Attorneys who represent AAA and other insurers are arguing that the recent case of Bonkowski v. Allstate represents progress in their attempt to reduce the hourly rate that their insurers pay for in-home family attendant care.  We discussed Bonkowski previously on this site, and noted that it was a very unequivocal rejection of Allstate's claims; the Court of Appeals upheld all major aspects of a jury's decision that Allstate had signficantly underpaid Bonkowski's father for care he provided to his catastrophically injured son.  AAA's attorneys are lifting one (admittedly non-binding or "dicta") statement from the Court's opinion to suggest that it was a rejection of market-level payment for attendant care.
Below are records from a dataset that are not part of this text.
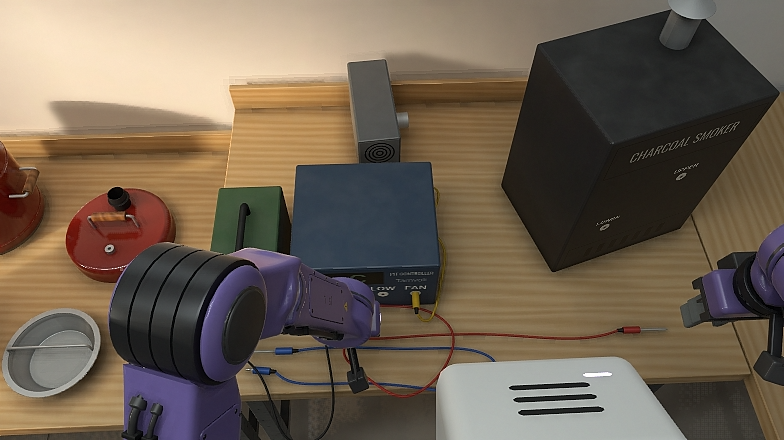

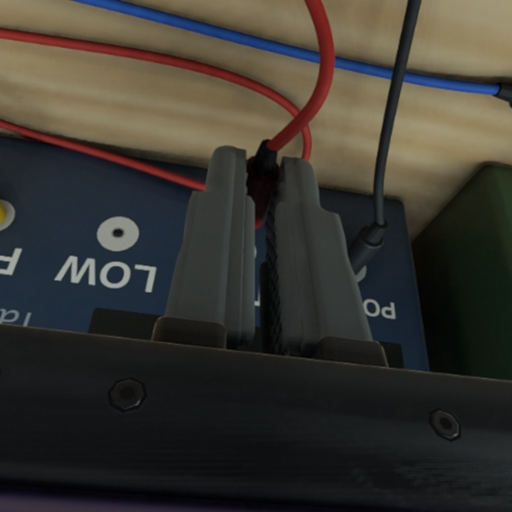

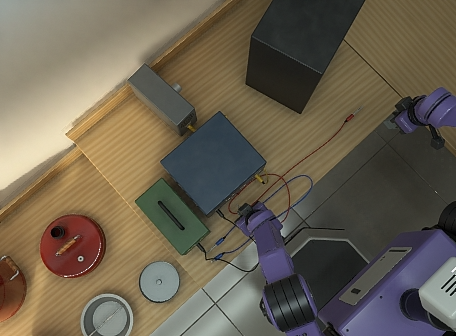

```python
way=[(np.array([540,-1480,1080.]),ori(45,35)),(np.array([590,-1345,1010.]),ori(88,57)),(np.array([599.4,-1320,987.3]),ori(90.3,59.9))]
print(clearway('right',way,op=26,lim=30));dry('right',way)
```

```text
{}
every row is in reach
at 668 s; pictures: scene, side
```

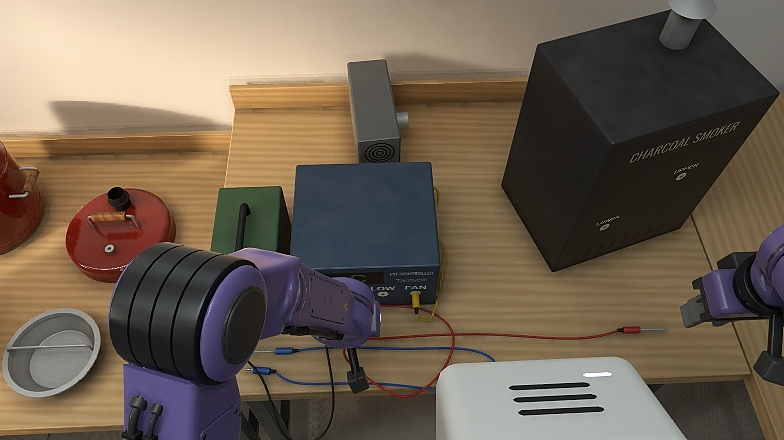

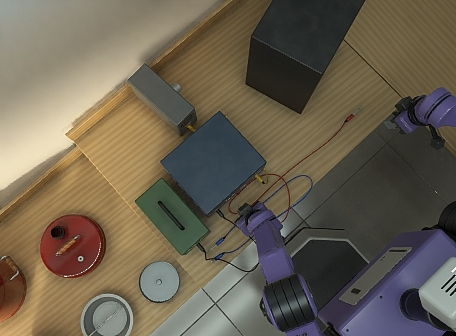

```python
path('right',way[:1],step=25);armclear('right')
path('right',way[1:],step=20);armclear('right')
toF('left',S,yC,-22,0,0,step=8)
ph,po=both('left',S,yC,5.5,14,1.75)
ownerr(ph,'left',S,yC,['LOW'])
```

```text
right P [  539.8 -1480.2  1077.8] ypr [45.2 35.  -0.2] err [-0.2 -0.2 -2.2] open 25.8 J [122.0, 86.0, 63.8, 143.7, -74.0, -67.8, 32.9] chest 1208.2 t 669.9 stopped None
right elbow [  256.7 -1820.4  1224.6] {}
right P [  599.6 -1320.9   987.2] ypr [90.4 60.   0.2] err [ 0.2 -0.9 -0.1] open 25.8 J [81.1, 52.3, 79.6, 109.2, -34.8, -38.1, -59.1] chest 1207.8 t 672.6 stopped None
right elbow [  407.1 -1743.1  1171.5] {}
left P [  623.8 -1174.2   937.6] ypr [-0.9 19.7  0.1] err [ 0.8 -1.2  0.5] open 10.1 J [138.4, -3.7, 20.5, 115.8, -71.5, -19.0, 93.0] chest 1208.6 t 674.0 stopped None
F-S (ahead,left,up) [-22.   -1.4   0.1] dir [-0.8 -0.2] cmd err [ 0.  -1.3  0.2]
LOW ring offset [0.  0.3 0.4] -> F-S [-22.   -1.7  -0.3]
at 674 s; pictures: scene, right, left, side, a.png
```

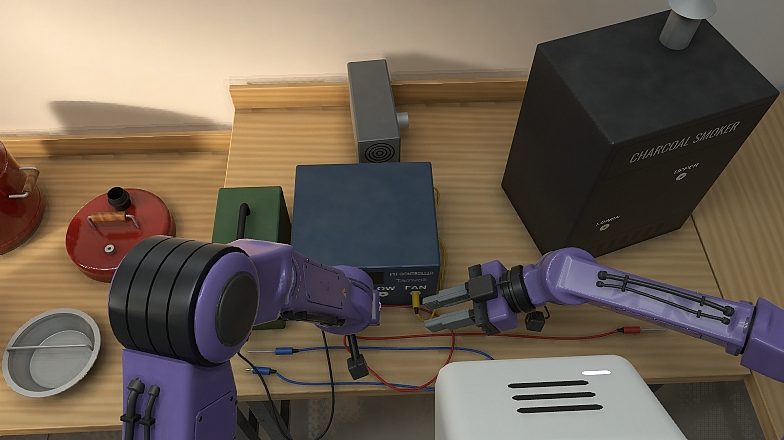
The Court's opinion, in the process of ruling in favor of the victim and his father in Bonkowski, had questioned whether the 1983 Supreme Court case entitled Manley v. DAIIE was really good law.  Of course, the Bonkowski Court of Appeals panel would not have the power or the right to "overturn" a prior Supreme Court case, in any event.  Manley had held that in the process of valuing attendant care, the jury could consider what third-party agencies would charge.  Insurers despise that process because home health agencies charge substantially more than they pay their (usually non-professional) attendants, and we all know that medical expenses rise faster than the cost of living. 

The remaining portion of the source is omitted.